Live cell, 100×, oil immersion, fluorescence microscopy presents some problems for a high-throughput system not found in lower resolution systems. First, the geometry is tightly constrained, with a ~2 mm gap between the focal plane and the condenser, and ~0.24 mm spacing between the 100× objective and the focal plane. The cells must be kept alive, which usually means imaging on a 1% agarose + nutrient gel pad and limiting the amount of time the samples are under observation. Fluorescence microscopy usually entails imaging in multiple optical channels; the multiplexed mutant screen example described later used one phase contrast plus three fluorescent channels. This means the optical system has to be stable for several seconds while cubes or filter wheels are automatically switched.

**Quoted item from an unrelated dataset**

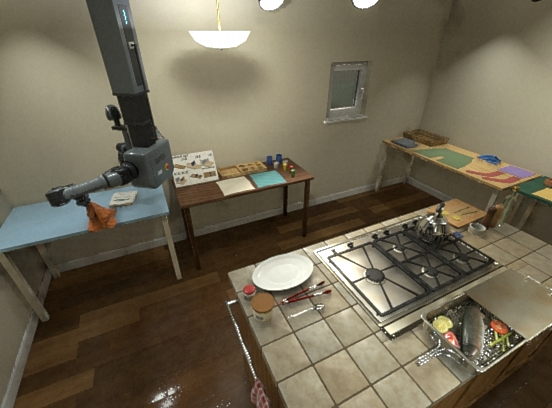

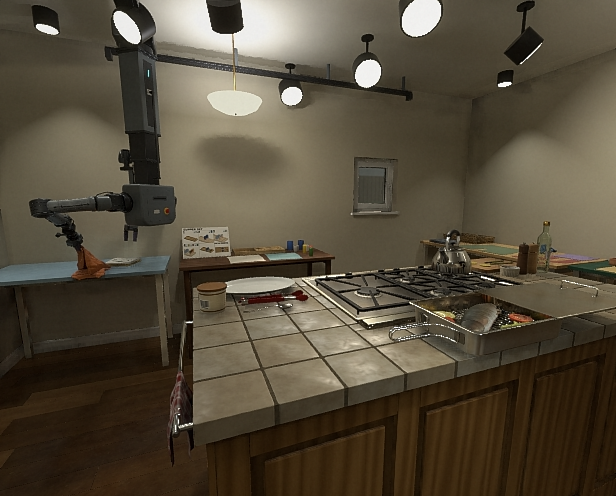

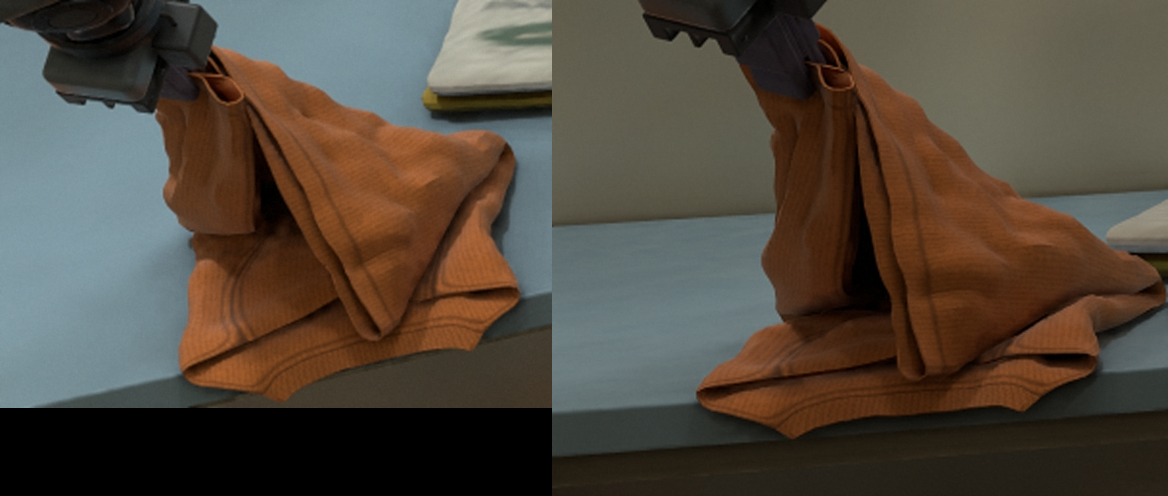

The need for optical coupling oil also drives the design of the microscopy plate and choice of inverted versus upright scope geometry.

Our example of an automated analysis work flow starts with a high-quality phase contrast or DIC image and one or more fluorescent-channel images for each image field as seen in Figure 1. In the first analysis stage, cell finding is followed by subcellular feature detection and parameterization at the single-cell level as shown in Figure 2. The data reduction factor at this stage is 10–20-fold depending on the complexity of the image. In the second stage of the analysis, the individual cell measurements are combined into high-statistics ensemble averages and standard deviations. A typical ensemble might consist of all of the cells from all of the images taken for a particular sample well. At this stage ensemble averages are translated in to biologically relevant phenotypes and the results can be tabulated, plotted, or subjected to more advanced classification algorithms. Note that by making individual cell measurements, we have access to the distribution of each measured parameter on an ensemble basis and not just the average and standard deviation. There are observable phenotypes that do not significantly change the average or standard deviation, but do noticeably change the distribution of measured values. For example, high intensity measurements in the tail of a distribution of localized fluorescence signals may disappear in a particular mutant background, while the core distribution remains intact (Christen and Fero 2009). The reason for separating the cell detection and parameterization from the rest of the analysis is that the processing time for the two stages differs markedly. Because cell parameterization can require 100 times more CPU time than ensemble characterization, it is not wise to directly couple the two parts of the analysis. Once the images have been processed and the cells reduced to their data summary form, it is not necessary to repeat this processing step. Instead, the investigator can concentrate on refining the second stage of the analysis, which is where most of the biological content lies.